The “House of Force” is a glibc heap overflow exploitation technique first named in the archived email “Malloc Maleficarum” by Phantasmal Phantasmagoria, and subsequently a PoC surfaced online in the Phrack magazine.

Vector

The House of Force technique overwrites the top chunk of the heap in order to fabricate a memory allocation that will return an arbitrary memory region. By tampering the size of top chunk to a very large value and allocating a chunk with an attacker-controlled size, the top chunk can be set to a desired arbitrary memory location so that the next allocation from the top chunk will produce a chunk at the desired memory location. This results in a write-what-where condition which the exploit developer may leverage to achieve arbitrary code execution.

Requirements

There are some requirements that the adversary must meet:

  1. A heap overflow vulnerability must exist in the application.
  2. The top chunk mchunk_size field must be reachable by the heap overflow.
  3. The ability to invoke the memory allocator for an arbitrarily-sized chunk twice, and be able to write arbitrary data to it.
  4. The ability to leak the address of the libc base (in an ASLR-enabled system)

Example

The vulnerable code begins with one memory allocation.
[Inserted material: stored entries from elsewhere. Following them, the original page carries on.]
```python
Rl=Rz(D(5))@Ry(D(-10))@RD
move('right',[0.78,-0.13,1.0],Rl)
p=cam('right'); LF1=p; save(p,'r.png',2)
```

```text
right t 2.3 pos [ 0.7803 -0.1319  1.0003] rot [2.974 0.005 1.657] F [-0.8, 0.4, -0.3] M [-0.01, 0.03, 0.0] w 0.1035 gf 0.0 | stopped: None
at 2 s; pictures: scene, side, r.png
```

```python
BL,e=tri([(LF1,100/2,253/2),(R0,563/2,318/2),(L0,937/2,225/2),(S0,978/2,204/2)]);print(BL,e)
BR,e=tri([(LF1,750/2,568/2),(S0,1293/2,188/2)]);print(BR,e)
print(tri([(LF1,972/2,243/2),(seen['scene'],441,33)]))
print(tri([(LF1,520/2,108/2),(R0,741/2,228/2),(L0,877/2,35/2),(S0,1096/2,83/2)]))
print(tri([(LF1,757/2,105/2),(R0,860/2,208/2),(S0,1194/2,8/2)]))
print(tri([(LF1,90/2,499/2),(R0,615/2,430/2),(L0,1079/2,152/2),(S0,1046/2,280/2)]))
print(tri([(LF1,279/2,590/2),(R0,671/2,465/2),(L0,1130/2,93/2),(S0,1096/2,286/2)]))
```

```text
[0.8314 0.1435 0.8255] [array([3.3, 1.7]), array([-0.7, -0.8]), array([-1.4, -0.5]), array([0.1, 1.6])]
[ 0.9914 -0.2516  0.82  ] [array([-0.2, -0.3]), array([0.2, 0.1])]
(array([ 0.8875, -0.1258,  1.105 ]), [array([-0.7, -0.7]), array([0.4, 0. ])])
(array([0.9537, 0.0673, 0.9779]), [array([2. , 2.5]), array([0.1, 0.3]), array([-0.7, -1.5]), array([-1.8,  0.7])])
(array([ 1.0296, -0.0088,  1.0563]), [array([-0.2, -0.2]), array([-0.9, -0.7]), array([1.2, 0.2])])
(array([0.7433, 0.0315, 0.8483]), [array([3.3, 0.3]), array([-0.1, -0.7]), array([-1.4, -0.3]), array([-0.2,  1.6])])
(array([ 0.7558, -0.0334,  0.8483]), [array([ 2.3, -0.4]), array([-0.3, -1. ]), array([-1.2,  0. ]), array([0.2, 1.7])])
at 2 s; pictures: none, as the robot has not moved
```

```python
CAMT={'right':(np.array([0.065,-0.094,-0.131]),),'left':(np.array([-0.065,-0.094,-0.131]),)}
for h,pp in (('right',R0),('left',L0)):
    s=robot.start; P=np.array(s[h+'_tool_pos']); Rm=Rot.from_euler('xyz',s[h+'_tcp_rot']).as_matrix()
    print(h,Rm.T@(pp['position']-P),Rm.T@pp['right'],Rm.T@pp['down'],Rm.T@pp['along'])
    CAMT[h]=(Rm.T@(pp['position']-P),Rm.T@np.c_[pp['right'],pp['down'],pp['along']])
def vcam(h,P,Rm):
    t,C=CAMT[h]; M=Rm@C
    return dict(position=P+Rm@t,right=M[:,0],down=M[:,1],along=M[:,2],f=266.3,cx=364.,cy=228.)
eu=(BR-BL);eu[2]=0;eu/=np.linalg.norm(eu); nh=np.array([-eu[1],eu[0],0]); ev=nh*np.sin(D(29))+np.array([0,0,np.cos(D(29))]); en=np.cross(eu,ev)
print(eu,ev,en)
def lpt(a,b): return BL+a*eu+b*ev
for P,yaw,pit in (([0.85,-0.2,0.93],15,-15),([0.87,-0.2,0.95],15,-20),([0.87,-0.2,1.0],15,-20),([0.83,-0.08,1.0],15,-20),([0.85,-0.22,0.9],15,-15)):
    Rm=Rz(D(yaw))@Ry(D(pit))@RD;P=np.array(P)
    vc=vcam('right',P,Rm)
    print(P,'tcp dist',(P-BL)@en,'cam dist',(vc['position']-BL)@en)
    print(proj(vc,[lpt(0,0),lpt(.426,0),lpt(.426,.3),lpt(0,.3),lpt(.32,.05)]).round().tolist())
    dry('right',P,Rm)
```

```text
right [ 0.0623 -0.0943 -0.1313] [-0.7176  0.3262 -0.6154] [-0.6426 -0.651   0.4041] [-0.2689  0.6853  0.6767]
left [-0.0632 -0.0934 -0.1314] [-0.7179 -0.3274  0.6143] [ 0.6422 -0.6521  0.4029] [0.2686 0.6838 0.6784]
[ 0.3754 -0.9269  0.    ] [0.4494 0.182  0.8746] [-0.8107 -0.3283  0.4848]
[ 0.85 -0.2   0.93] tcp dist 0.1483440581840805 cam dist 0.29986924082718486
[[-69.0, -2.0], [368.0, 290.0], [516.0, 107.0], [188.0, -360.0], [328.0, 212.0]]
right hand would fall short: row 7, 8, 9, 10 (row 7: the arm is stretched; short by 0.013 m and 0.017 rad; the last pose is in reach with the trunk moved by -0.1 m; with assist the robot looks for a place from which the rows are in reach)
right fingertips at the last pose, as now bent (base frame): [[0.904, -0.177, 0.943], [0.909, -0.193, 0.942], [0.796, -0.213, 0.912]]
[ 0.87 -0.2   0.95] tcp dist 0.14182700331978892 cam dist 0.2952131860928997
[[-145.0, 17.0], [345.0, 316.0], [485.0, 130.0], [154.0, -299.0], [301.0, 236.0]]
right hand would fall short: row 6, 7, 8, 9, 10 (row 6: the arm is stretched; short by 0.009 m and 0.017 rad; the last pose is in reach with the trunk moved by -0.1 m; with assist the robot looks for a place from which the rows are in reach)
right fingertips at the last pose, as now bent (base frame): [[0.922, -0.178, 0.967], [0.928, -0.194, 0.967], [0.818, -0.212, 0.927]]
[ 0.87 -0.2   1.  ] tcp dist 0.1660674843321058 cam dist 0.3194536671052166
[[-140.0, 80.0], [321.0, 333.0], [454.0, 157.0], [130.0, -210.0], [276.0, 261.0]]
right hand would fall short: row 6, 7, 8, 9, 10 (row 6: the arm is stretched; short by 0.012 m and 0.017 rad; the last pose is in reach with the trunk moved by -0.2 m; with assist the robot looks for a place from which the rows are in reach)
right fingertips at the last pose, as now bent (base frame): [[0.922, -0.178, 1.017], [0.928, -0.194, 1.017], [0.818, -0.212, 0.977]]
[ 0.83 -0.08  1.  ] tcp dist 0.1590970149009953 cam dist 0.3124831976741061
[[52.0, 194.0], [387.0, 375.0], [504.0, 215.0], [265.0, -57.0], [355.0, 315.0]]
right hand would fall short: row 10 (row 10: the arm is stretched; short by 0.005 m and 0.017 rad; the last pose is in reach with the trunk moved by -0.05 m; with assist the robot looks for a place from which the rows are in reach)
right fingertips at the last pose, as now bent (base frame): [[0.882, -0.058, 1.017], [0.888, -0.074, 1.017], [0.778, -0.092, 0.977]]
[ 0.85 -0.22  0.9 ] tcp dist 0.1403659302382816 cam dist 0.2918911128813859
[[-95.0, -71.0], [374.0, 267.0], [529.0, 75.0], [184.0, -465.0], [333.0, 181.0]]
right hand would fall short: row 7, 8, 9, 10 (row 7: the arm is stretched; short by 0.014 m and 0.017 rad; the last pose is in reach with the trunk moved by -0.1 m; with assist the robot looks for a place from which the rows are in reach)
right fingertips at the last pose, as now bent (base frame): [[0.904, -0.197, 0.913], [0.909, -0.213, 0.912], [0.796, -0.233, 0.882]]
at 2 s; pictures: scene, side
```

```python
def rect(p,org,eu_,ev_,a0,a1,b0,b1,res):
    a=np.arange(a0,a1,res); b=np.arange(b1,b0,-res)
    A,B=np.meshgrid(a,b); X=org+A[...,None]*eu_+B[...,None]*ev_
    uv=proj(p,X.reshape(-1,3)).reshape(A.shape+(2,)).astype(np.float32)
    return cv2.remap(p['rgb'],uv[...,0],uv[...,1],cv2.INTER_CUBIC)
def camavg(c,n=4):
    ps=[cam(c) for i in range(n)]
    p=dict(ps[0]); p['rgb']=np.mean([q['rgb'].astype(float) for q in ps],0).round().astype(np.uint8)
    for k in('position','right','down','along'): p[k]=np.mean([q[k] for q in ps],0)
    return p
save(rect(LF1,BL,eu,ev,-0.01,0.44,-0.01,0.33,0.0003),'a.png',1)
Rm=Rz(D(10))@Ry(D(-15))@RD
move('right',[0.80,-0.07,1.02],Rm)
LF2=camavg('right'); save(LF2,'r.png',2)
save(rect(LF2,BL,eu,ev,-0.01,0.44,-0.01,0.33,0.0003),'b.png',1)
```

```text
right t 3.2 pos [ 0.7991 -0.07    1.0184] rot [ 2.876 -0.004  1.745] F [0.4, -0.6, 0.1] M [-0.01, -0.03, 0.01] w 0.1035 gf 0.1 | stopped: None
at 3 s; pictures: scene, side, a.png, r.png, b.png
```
Using the heap overflow vulnerability, we write into the allocated memory space and overflow into the top chunk. The mchunk_size field of the top chunk will be overwritten with an arbitrarily large value (e.g. 0xffffffffffffffff). Since we require control over allocation sizes, we can exploit this by requesting allocations with incredibly large sizes so that our allocations will end up in locations of our own choosing.

The first step in exploiting a heap overflow would be to leak some libc address. We have a memory address conveniently planted in the PoC which gives us the address of __malloc_hook, from which we may easily calculate the address of any desired libc function (since we also know the version of libc used). This leak gives for a more reliable exploit in the face of ASLR and PIC. Additionally, the stack is unused and no shellcode is injected, so stack canaries/protection and DEP are moot here.

For arbitrary code execution, we overwrite the .got.plt entry of __malloc_hook with system. We can also calculate the position of the /bin/sh string in libc using the leaked address. Now that we have changed the .got.plt entry, every time malloc() is invoked, system will be called instead of __malloc_hook and the first argument to system will be the first argument to malloc().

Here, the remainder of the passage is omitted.